Florida’s two U.S. senators are pushing the U.S. Department of Health and Human Services to act quickly in Puerto Rico, ensuring that island does not experience a public health crisis in the aftermath of Hurricane Maria.
With more than 40 Puerto Ricans already dead due to the hurricane, there are reports of health problems lingering as trash pickups have not been resumed and dead animals in the streets. Around 80 percent of Puerto Ricans are without out power and around 40 percent do not have running water.
On Friday, U.S. Sen. Marco Rubio, R-Fla., wrote Acting HHS Secretary Eric Hargan on the matter, calling for “aggressive action to help" Puerto Rico.
“In light of the island’s damaged infrastructure and its residents’ lack of access to power and clean water, it is critical that the island receives the resources needed to properly treat people who depend on medically necessary services,” Rubio wrote Hargan. “Many Floridians contact my office every day to emphasize that their family and friends in Puerto Rico are still struggling to recover from this deadly storm. There are news reports that some water in Puerto Rico has been contaminated, causing people to contract leptospirosis, a bacterial disease that can cause kidney damage, meningitis, liver failure, and death. I am very concerned that there could be additional cases of leptospirosis or other bacterial infections, and that the island’s lack of resources could prevent those infected from receiving necessary treatment.

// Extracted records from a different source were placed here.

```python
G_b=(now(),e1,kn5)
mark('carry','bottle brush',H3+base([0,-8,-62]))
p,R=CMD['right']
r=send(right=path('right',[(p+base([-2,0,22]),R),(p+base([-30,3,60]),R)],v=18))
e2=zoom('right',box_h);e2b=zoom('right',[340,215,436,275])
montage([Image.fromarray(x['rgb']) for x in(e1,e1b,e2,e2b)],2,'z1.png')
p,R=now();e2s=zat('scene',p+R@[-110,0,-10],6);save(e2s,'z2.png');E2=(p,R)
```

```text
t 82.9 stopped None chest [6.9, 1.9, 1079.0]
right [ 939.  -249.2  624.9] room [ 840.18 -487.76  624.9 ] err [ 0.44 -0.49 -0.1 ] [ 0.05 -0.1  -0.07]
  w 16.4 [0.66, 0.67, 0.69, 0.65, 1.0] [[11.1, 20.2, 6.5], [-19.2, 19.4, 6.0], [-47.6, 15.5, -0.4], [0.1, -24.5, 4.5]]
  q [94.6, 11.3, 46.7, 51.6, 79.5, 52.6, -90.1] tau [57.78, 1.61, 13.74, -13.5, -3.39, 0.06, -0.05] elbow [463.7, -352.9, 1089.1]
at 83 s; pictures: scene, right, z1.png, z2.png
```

“There are also ongoing concerns about patients’ access to consistent dialysis treatment and oxygen supplies,” Rubio continued. “I have personally heard from providers and officials on the island that there are incredible difficulties in getting supplies for these services distributed to those in need. While I understand your department has taken steps to prevent this, I am concerned that there has not been enough progress on a plan to provide a long-term solution so patients and officials are not constantly struggling with one crisis after another.
“Please provide a complete update and assessment of the public health concerns still plaguing Puerto Rico. I also urge you to immediately clarify the conflicting information reported by government officials and media outlets,” Rubio concluded. “Furthermore, I request that you continue to strengthen your agency’s partnership with the governor of Puerto Rico, local officials, and other federal agencies to ensure the recovery efforts are as smooth and efficient as possible. I stand ready and willing to assist in these efforts.”
Rubio was joined by his Senate colleague U.S. Sen. Bill Nelson, D-Fla., who also wrote to Hargan about Puerto Rico on Friday. Noting there was a “humanitarian crisis in Puerto Rico” Nelson pointed to an article in the New York Times and called for action from HHS.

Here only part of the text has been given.